On this day fair trade communities around the world gather together to raise awareness about the harsh conditions that some of these people face, and their fight to obtain equal rights in the industries that have forgotten about them. Communities gather to promote the importance of traceability in their markets and share stories about the advantages fair trade can have for the people in their societies. Here, in downtown Cebu, Southern Partners and Fair Trade Centre (SPFTC) celebrate World Fair Trade Day by sharing and promoting products and stories from their fair trade partners in the Philippines’ Visayas regions.
It was a busy morning for the team at SPFTC. Drinks and snacks were generously offered to customers as they browsed through the Fair Trade Shop on Osmena Boulevard. Refreshments consisted of Calamansi or Mango juice, produced by fair trade farmers in the Toledo region. Morsels of dried mango balls and banana chips, produced by fair trade partners in the southern Aloguinsan region, were offered as snacks. Guests browsed through products sourced from all over the Philippines, including handicrafts sourced through Calajo-An and Ritazo Tingub, two women’s development organisations empowering women in disadvantaged urban communities of Cebu.
Ritazo Tingub showcased their popular range of assorted bags and wallets made out of scrap cloth, demonstrating how the women in urban areas find ways to turn trash into treasure. A representative for the organisation spoke with us about how their lives have changed since partnering with SPFTC – “Producing these products allows us to provide for our families, we can pay for our children’s schooling and have more money to live on. Since our partnership with SPFTC, our market has expanded and provided us with so much more opportunity”

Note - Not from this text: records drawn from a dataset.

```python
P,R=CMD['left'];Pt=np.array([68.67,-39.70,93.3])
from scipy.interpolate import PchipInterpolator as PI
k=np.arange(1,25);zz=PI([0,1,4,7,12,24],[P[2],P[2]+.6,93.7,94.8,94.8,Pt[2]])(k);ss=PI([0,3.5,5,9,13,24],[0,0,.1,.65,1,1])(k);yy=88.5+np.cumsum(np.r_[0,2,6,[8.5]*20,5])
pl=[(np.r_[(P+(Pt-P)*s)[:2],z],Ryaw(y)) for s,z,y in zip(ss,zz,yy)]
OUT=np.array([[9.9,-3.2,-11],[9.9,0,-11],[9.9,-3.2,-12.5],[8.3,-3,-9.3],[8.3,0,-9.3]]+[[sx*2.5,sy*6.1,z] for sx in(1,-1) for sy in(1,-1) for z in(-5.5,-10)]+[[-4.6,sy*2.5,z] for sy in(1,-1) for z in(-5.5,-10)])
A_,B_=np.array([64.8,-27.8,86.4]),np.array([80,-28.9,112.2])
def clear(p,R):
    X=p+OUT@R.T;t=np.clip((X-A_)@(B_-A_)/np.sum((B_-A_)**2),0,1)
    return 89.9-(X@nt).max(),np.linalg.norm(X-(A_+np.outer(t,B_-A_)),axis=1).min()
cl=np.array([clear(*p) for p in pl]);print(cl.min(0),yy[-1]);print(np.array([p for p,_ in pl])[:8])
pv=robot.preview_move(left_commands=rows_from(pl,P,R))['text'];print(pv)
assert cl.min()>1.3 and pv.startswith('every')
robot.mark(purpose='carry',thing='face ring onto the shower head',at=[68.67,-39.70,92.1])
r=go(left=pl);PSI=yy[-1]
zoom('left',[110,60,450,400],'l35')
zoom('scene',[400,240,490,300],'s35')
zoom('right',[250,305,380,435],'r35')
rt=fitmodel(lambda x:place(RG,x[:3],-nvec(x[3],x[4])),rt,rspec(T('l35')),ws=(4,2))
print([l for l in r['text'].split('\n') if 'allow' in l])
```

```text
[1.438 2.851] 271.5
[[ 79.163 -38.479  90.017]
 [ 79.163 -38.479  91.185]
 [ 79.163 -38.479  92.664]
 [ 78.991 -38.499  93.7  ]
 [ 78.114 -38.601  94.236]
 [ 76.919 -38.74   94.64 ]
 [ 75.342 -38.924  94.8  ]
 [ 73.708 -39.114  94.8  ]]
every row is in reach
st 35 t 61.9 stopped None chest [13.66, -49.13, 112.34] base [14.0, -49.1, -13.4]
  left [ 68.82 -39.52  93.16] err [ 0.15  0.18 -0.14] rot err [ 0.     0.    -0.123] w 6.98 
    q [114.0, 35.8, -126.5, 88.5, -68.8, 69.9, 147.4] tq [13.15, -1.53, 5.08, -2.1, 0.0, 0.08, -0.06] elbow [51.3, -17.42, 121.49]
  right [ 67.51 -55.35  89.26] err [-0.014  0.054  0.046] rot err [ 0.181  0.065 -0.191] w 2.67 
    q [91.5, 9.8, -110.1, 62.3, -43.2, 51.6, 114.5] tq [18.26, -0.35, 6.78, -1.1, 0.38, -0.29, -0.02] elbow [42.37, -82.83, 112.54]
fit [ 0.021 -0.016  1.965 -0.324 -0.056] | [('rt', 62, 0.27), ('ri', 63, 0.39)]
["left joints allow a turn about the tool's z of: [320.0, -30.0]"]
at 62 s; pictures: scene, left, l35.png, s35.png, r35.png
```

Ritazo Tingub Women’s Workers Organisation is just one example in many of the ways that fair trade is helping marginalised communities out of poverty. According to the data from the National Statistical Coordination Board, in 2014 one in four people in the Philippines was living below the poverty line, on less than $1 per day. Sustainable solutions like fair trade relationships are one of the initiatives that could see many of those people out of that bracket.
“We have a commitment to serve and support, and to alleviate poverty. That is why we are here,” says Gigi, managing director of SPFTC. The group opened the shop here in Cebu City as a way to showcase and sell products produced by their community partners. They also grant shelf space for the products of the increasing number of other organisations in Cebu that are moving into fair trade. “It is a growing market, we are far from mainstream but more and more people are choosing fair trade options. It is all about awareness”
The team at SPFTC are certainly agents for change. Through their promotions this World Fair Trade Day they are hoping to spread the message ‘Don’t Just Buy, Buy Just’ and help to change the lives of farmers and workers not only throughout Cebu, but also throughout the whole of the Philippines.